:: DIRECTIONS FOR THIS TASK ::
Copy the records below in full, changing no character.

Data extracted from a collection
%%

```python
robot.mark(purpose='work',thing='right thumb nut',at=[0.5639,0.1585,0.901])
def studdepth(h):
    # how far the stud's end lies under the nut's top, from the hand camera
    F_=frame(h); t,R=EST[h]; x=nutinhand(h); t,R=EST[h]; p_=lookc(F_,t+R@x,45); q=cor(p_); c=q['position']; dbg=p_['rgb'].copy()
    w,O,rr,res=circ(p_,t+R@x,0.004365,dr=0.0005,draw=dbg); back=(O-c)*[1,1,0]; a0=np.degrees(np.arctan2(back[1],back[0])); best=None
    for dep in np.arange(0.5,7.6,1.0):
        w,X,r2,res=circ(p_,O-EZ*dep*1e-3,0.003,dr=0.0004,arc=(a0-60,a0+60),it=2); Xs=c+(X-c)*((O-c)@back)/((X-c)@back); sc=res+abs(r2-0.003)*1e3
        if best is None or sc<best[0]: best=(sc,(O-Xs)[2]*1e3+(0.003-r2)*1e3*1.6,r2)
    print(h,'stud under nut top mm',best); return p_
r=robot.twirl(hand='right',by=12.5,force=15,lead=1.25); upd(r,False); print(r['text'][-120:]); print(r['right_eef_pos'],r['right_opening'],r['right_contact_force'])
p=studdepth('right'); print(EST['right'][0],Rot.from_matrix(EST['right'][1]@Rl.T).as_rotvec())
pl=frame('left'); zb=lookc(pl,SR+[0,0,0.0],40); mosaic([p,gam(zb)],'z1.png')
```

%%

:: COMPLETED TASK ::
```python
robot.mark(purpose='work',thing='right thumb nut',at=[0.5639,0.1585,0.901])
def studdepth(h):
    # how far the stud's end lies under the nut's top, from the hand camera
    F_=frame(h); t,R=EST[h]; x=nutinhand(h); t,R=EST[h]; p_=lookc(F_,t+R@x,45); q=cor(p_); c=q['position']; dbg=p_['rgb'].copy()
    w,O,rr,res=circ(p_,t+R@x,0.004365,dr=0.0005,draw=dbg); back=(O-c)*[1,1,0]; a0=np.degrees(np.arctan2(back[1],back[0])); best=None
    for dep in np.arange(0.5,7.6,1.0):
        w,X,r2,res=circ(p_,O-EZ*dep*1e-3,0.003,dr=0.0004,arc=(a0-60,a0+60),it=2); Xs=c+(X-c)*((O-c)@back)/((X-c)@back); sc=res+abs(r2-0.003)*1e3
        if best is None or sc<best[0]: best=(sc,(O-Xs)[2]*1e3+(0.003-r2)*1e3*1.6,r2)
    print(h,'stud under nut top mm',best); return p_
r=robot.twirl(hand='right',by=12.5,force=15,lead=1.25); upd(r,False); print(r['text'][-120:]); print(r['right_eef_pos'],r['right_opening'],r['right_contact_force'])
p=studdepth('right'); print(EST['right'][0],Rot.from_matrix(EST['right'][1]@Rl.T).as_rotvec())
pl=frame('left'); zb=lookc(pl,SR+[0,0,0.0],40); mosaic([p,gam(zb)],'z1.png')
```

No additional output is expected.